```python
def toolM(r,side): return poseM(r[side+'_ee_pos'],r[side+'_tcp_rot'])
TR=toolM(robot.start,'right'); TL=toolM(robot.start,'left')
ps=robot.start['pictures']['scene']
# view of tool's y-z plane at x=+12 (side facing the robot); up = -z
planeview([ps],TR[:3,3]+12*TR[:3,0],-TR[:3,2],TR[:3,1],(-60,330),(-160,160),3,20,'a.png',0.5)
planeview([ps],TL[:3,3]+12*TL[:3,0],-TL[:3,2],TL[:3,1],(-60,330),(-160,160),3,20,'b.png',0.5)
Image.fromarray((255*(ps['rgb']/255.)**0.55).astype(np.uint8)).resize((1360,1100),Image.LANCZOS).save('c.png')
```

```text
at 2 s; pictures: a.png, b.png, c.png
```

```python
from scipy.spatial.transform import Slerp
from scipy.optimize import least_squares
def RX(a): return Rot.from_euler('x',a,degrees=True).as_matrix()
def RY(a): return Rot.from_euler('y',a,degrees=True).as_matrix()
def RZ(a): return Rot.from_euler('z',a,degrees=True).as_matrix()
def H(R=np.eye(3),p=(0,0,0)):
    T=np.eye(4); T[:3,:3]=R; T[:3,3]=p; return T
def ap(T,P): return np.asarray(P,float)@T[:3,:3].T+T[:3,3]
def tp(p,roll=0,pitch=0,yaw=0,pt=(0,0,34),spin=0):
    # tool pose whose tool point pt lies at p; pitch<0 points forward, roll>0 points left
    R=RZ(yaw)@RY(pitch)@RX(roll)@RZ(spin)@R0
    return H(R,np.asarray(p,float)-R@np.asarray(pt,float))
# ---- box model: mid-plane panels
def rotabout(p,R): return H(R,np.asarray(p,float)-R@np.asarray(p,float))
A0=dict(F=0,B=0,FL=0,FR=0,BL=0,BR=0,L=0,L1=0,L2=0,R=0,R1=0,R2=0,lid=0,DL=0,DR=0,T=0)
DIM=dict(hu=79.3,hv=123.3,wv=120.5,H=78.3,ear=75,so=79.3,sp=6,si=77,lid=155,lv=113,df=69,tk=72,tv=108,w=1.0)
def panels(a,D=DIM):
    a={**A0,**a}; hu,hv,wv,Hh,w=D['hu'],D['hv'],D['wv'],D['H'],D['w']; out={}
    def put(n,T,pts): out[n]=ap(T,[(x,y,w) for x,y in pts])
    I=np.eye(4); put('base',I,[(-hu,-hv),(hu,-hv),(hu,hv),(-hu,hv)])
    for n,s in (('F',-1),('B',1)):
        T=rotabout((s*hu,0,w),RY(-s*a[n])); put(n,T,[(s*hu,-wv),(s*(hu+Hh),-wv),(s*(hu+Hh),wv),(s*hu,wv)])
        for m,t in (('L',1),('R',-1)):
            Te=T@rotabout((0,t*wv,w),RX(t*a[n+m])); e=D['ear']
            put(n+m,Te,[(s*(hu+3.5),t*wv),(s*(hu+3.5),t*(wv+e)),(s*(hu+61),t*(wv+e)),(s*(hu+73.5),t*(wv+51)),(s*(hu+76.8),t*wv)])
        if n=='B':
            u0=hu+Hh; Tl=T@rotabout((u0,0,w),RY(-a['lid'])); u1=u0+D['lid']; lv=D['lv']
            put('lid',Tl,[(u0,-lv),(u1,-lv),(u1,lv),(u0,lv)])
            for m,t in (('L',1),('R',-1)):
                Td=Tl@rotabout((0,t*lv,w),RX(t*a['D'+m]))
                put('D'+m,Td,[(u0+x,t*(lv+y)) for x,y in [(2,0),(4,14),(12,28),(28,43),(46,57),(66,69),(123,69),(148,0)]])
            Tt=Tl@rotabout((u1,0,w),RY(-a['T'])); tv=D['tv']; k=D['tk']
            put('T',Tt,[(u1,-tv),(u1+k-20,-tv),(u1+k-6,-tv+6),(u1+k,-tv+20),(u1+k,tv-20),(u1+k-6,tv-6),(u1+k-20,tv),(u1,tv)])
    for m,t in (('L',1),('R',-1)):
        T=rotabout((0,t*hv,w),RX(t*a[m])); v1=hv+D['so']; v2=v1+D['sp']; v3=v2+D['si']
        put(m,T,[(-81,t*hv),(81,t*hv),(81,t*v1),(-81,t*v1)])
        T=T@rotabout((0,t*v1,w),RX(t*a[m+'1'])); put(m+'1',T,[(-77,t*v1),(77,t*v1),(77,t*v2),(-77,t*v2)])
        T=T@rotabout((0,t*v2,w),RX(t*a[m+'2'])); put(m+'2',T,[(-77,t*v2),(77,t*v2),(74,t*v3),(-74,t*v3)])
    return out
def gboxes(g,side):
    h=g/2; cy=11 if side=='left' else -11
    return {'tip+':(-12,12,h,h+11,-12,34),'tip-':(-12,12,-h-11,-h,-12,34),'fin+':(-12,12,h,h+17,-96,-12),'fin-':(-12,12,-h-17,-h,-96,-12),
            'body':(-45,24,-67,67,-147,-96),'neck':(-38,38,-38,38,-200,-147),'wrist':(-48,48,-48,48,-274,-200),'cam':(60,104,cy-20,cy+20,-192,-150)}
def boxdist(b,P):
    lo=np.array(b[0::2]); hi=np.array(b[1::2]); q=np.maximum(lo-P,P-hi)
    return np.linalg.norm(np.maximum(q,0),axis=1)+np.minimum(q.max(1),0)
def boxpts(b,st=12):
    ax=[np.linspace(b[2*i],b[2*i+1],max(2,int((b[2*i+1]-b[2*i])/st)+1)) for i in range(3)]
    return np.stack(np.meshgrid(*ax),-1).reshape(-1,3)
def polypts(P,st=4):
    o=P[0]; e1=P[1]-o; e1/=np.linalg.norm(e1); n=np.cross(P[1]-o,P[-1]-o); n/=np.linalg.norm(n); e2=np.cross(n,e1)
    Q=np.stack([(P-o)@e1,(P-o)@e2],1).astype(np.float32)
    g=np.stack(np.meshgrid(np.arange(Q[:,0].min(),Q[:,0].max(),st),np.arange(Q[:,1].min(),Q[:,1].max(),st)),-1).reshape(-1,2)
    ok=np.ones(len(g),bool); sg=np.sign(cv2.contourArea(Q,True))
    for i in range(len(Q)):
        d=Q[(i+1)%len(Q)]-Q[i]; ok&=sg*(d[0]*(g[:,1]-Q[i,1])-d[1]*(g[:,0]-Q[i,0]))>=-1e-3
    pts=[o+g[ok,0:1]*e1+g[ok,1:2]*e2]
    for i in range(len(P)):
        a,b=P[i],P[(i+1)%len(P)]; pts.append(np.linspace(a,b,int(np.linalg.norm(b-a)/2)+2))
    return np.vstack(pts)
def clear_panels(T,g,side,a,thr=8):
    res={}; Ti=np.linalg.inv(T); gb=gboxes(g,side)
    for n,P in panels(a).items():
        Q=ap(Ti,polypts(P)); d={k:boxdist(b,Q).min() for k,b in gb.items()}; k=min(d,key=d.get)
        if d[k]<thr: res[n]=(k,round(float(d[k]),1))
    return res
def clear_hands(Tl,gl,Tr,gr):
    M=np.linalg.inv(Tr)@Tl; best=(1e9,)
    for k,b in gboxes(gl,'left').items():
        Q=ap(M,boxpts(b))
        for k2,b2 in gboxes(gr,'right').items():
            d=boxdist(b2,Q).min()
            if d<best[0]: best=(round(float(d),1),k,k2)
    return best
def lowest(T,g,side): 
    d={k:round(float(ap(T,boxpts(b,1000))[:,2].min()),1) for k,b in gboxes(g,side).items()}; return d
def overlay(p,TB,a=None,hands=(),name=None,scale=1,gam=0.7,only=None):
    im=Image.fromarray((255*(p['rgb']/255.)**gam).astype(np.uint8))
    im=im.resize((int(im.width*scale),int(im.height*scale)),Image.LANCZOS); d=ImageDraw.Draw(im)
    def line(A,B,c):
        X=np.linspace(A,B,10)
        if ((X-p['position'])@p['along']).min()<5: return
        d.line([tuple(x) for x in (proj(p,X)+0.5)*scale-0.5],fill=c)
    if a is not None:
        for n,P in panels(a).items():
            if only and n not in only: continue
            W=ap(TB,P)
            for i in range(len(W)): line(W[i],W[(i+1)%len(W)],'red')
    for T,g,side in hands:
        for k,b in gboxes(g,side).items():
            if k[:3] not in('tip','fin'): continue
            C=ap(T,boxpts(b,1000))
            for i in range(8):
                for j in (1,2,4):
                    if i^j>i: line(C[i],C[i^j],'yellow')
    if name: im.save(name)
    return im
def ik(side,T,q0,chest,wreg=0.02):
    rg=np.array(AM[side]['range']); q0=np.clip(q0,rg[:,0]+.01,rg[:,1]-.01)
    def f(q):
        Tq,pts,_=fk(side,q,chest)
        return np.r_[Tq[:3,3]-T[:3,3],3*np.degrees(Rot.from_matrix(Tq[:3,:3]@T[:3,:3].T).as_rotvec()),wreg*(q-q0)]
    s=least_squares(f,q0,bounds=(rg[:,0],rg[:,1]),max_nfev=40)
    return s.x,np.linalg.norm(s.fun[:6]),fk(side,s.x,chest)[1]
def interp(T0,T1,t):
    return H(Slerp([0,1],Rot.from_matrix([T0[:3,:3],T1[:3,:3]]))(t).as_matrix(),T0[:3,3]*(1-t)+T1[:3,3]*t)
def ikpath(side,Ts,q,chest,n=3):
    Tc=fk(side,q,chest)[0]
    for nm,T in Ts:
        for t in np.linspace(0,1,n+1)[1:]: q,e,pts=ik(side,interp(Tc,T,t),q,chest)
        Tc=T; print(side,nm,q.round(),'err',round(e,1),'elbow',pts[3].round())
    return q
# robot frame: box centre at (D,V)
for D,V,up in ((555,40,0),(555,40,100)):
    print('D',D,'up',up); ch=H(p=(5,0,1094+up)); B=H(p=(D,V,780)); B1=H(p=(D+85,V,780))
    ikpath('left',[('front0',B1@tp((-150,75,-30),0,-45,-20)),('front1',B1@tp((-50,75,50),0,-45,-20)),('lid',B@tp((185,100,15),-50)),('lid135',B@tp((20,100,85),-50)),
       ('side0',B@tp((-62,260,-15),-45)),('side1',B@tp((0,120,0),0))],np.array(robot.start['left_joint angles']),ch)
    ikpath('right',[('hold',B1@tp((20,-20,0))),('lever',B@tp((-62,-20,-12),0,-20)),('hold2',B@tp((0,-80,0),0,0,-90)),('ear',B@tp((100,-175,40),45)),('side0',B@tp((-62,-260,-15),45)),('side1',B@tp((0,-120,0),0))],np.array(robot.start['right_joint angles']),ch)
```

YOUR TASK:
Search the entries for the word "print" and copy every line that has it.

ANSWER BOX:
        Tc=T; print(side,nm,q.round(),'err',round(e,1),'elbow',pts[3].round())
    print('D',D,'up',up); ch=H(p=(5,0,1094+up)); B=H(p=(D,V,780)); B1=H(p=(D+85,V,780))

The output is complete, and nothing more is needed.